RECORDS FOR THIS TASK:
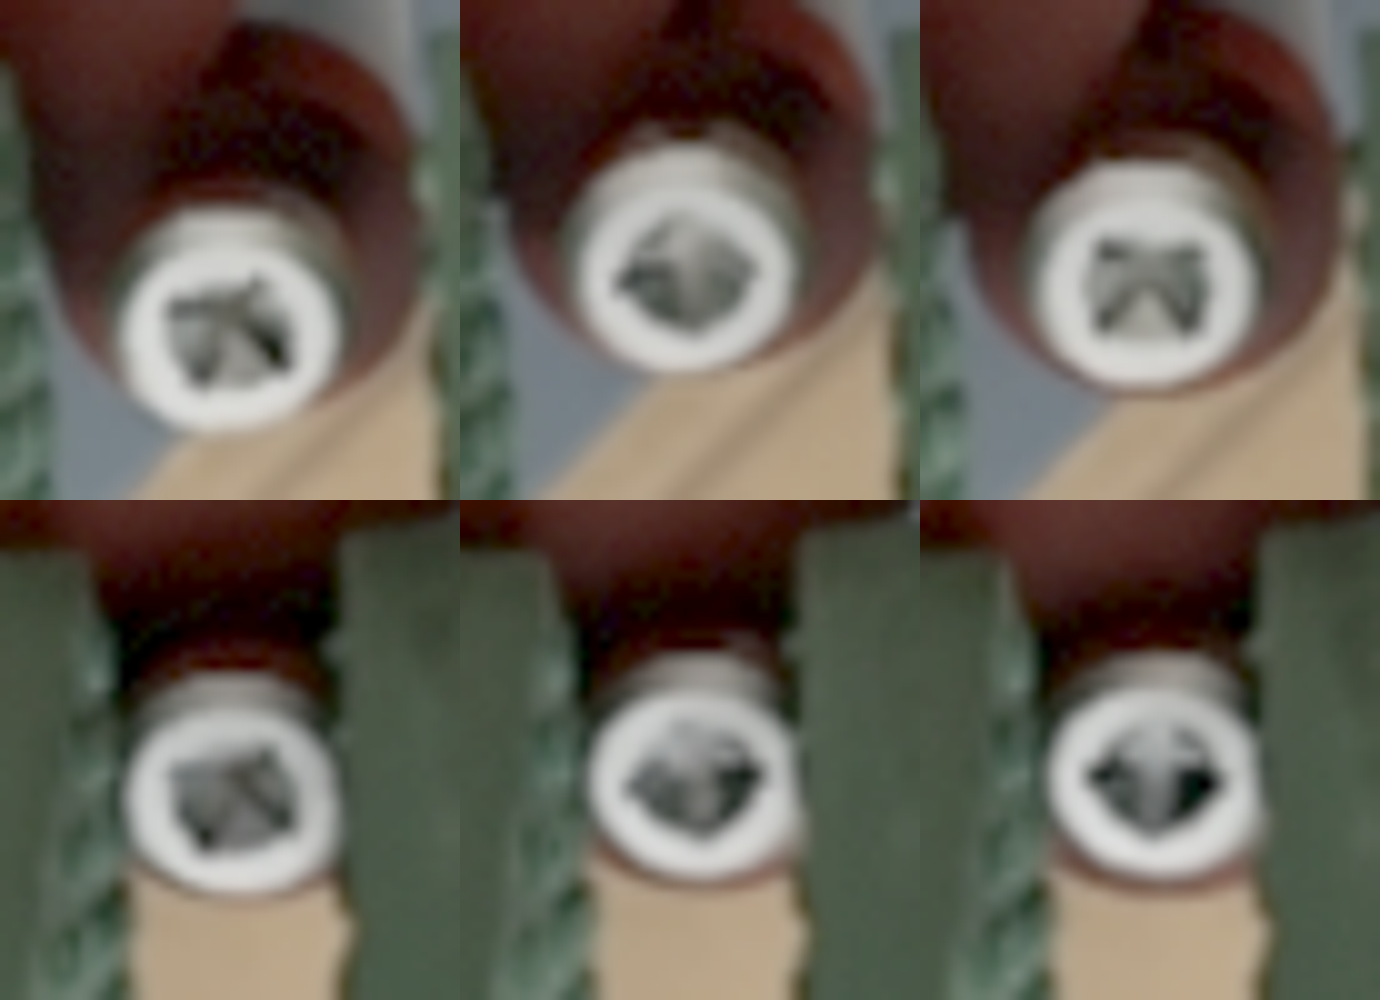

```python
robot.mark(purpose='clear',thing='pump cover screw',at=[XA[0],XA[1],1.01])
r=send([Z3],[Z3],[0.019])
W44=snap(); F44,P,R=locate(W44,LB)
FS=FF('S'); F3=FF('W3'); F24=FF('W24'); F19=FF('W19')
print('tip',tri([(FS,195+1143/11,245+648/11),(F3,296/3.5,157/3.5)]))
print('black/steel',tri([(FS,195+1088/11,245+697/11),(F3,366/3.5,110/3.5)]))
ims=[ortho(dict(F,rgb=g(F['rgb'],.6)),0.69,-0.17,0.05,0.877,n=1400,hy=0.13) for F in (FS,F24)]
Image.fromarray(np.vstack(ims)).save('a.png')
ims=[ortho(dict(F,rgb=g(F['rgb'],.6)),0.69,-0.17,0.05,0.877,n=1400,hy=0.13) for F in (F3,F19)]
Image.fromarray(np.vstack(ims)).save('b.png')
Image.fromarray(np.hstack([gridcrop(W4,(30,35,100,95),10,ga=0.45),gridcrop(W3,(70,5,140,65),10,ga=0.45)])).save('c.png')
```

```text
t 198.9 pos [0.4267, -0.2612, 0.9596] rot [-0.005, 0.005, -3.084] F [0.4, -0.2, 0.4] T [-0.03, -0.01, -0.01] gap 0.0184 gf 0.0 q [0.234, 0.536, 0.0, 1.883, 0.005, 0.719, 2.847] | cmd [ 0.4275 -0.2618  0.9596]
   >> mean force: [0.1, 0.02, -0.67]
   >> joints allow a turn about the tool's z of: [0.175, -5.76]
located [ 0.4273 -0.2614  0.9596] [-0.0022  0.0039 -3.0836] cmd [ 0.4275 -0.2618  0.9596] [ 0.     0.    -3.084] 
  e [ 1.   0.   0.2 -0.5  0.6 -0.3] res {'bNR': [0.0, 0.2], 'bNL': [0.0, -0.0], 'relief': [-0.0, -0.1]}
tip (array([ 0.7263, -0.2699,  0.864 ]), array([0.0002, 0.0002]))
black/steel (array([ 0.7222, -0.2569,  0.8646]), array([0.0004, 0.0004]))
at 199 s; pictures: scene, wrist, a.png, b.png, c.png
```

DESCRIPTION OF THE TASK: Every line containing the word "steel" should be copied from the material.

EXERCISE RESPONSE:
print('black/steel',tri([(FS,195+1088/11,245+697/11),(F3,366/3.5,110/3.5)]))
black/steel (array([ 0.7222, -0.2569,  0.8646]), array([0.0004, 0.0004]))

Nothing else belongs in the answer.